The Cuban consulate in Vichy provided exit visas to Jewish refugees and to Varian Fry and the Emergency Rescue Committee and other rescue and relief operations active in Marseilles.
[Fry, Varian. Surrender on Demand. (New York: Random House, 1945), pp. 127-128.]
Dutch Consul in Toulouse, France
Dutch Embassy in Switzerland
The Dutch Embassy in Switzerland was active in helping to transfer funds from the American Jewish Joint Distribution Committee to the Jewish community in Holland. The money was forwarded to a Joddshe Coordinatie Commissie, which was headed by a Dutch Jew named J. Gans. The money was used to support Jews in hiding in Holland.
[Bauer, Yehuda.
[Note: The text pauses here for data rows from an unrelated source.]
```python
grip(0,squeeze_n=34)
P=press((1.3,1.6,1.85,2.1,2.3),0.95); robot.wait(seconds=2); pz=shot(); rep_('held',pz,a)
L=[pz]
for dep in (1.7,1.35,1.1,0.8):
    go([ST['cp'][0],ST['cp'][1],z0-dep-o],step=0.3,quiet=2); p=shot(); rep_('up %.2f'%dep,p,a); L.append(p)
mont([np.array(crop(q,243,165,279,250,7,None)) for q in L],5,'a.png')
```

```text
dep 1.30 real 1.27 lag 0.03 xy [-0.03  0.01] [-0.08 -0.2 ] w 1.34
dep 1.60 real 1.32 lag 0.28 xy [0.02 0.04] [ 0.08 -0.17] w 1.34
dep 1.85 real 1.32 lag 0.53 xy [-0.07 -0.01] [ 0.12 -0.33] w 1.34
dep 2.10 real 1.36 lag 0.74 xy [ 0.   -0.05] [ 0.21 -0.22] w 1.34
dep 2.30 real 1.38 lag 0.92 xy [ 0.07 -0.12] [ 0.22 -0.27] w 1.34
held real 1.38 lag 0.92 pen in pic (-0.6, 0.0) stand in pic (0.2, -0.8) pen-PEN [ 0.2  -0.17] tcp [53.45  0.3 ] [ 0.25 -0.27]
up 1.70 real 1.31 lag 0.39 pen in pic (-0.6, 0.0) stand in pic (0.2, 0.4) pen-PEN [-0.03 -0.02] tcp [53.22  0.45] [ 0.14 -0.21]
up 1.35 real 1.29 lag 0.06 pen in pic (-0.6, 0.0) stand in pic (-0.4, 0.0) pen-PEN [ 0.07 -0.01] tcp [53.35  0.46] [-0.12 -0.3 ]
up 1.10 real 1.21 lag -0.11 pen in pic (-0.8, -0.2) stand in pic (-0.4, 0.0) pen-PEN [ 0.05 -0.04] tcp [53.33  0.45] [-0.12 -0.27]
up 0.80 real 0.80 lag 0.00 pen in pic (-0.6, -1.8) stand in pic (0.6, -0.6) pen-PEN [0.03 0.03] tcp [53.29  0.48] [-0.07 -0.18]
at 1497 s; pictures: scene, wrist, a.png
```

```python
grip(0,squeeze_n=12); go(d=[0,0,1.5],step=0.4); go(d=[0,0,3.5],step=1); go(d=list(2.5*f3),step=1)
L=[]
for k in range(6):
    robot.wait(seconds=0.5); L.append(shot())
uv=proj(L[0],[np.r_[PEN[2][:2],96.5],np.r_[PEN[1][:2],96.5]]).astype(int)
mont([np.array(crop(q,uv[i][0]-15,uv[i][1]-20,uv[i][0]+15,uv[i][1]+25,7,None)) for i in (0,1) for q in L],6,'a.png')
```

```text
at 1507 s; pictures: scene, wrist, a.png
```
American Jewry and the Holocaust. (Detroit: Wayne State University Press, 1981), pp. 276-277.]
German Consul in Zagreb, Yugoslavia, 1940?
The German Consul General in Zagreb helped Jews in 1940 by issuing them protective papers. He also advised them that they did not have to wear the yellow star. In the autumn of 1940, a Jewish refugee from Mannheim, Germany, Jacob Kahn, went on an odyssey to escape Nazi deportation to a concentration camp. In an autobiography, he stated that he went to the German consulate where he received instructions that he did not have to wear the Jewish star and that he was under the protection of the German consulate there. Kahn reported that the German Consul General was later dismissed for these actions.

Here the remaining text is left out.